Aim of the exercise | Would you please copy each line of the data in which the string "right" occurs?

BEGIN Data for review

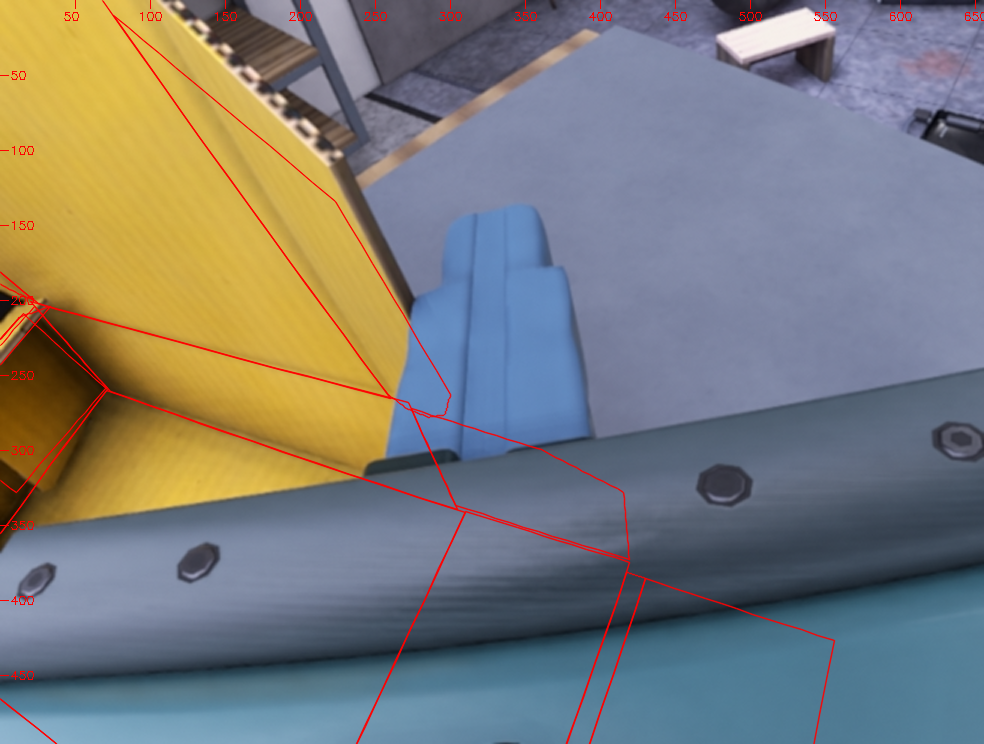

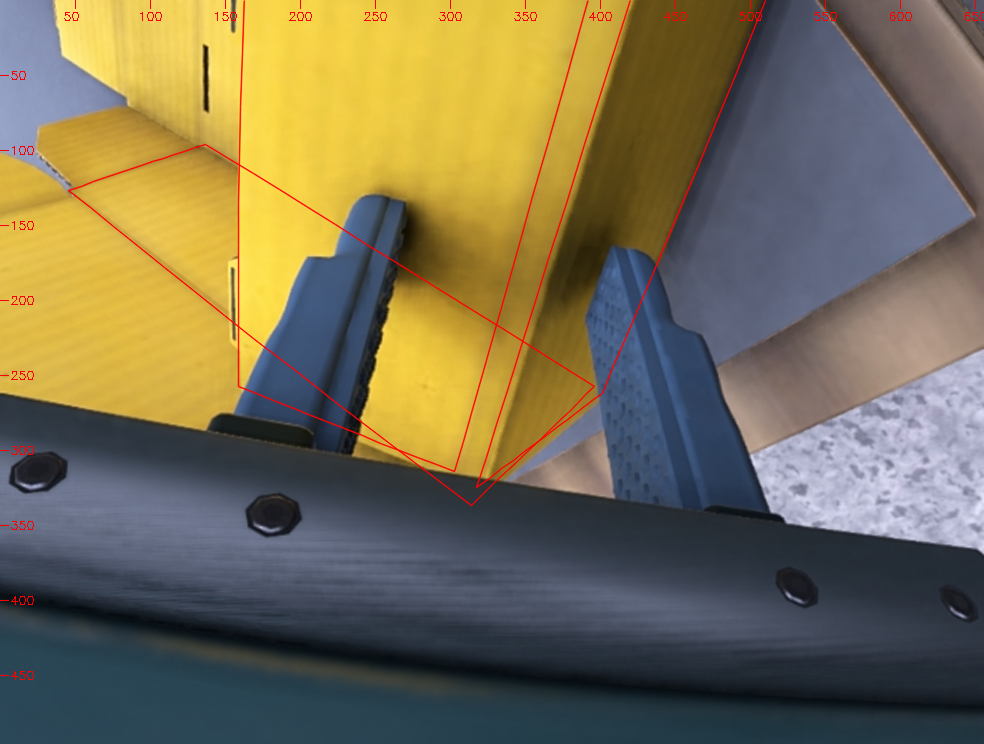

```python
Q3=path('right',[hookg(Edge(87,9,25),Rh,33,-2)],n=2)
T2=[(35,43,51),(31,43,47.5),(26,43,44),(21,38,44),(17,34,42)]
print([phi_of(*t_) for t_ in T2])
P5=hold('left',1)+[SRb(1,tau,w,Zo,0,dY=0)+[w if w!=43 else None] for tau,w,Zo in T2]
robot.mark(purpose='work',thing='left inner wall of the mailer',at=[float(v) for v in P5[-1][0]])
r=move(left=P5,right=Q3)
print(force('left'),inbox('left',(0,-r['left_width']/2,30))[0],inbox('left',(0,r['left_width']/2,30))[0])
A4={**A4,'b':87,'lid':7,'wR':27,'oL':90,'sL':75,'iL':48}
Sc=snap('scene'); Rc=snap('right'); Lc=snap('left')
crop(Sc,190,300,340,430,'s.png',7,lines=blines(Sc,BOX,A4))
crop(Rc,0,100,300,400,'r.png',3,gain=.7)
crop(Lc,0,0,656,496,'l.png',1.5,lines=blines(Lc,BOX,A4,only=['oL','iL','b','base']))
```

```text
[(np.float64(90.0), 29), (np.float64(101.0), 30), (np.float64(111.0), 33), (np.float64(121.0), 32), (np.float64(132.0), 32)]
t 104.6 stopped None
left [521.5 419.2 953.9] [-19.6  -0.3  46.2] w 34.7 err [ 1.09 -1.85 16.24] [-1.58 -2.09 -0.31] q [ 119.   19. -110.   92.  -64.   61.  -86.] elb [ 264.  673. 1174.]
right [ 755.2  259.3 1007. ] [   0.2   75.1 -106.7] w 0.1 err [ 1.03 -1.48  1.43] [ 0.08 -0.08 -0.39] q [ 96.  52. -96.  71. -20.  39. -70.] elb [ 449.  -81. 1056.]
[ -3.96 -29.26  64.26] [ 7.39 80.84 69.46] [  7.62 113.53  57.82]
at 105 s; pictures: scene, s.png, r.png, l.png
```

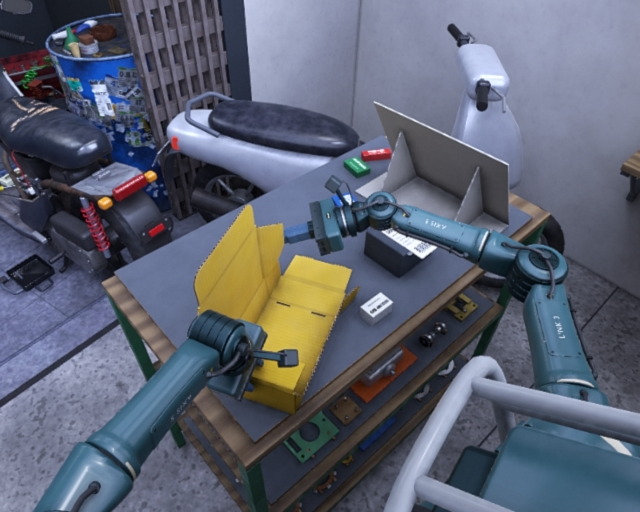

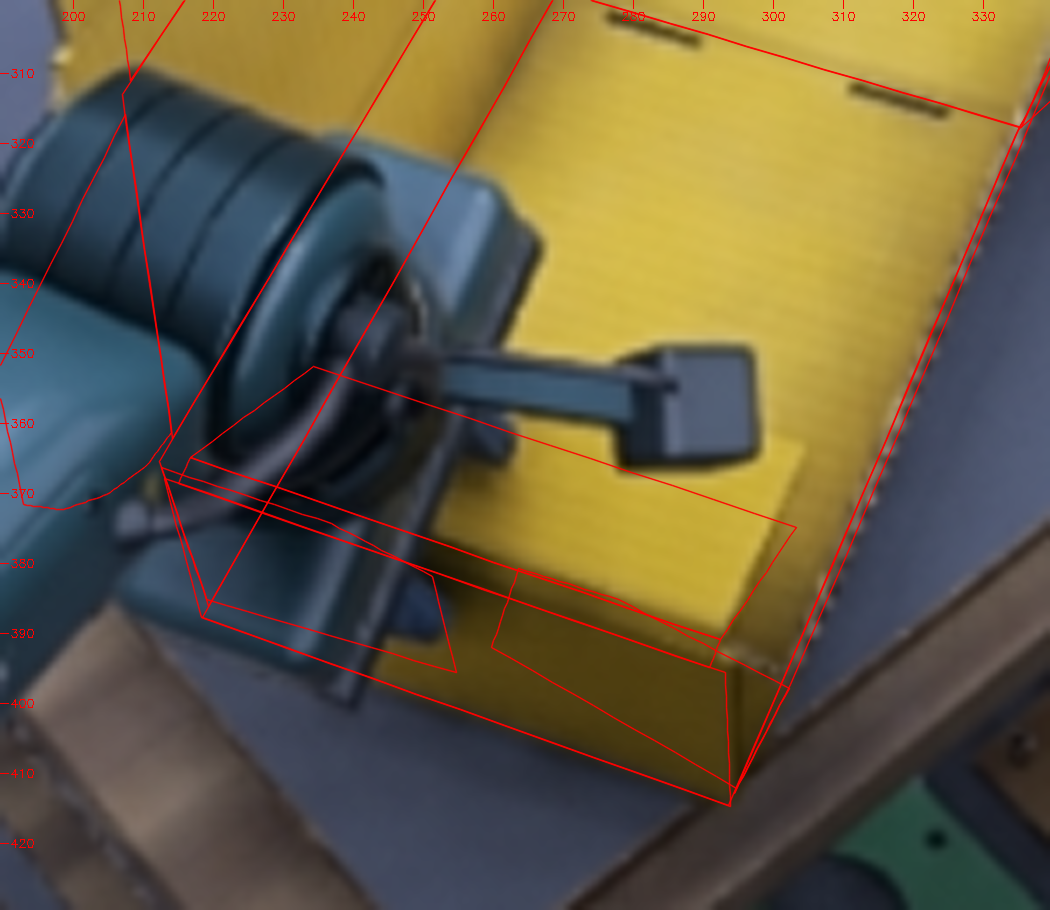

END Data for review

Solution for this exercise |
Q3=path('right',[hookg(Edge(87,9,25),Rh,33,-2)],n=2)
r=move(left=P5,right=Q3)
Sc=snap('scene'); Rc=snap('right'); Lc=snap('left')
right [ 755.2  259.3 1007. ] [   0.2   75.1 -106.7] w 0.1 err [ 1.03 -1.48  1.43] [ 0.08 -0.08 -0.39] q [ 96.  52. -96.  71. -20.  39. -70.] elb [ 449.  -81. 1056.]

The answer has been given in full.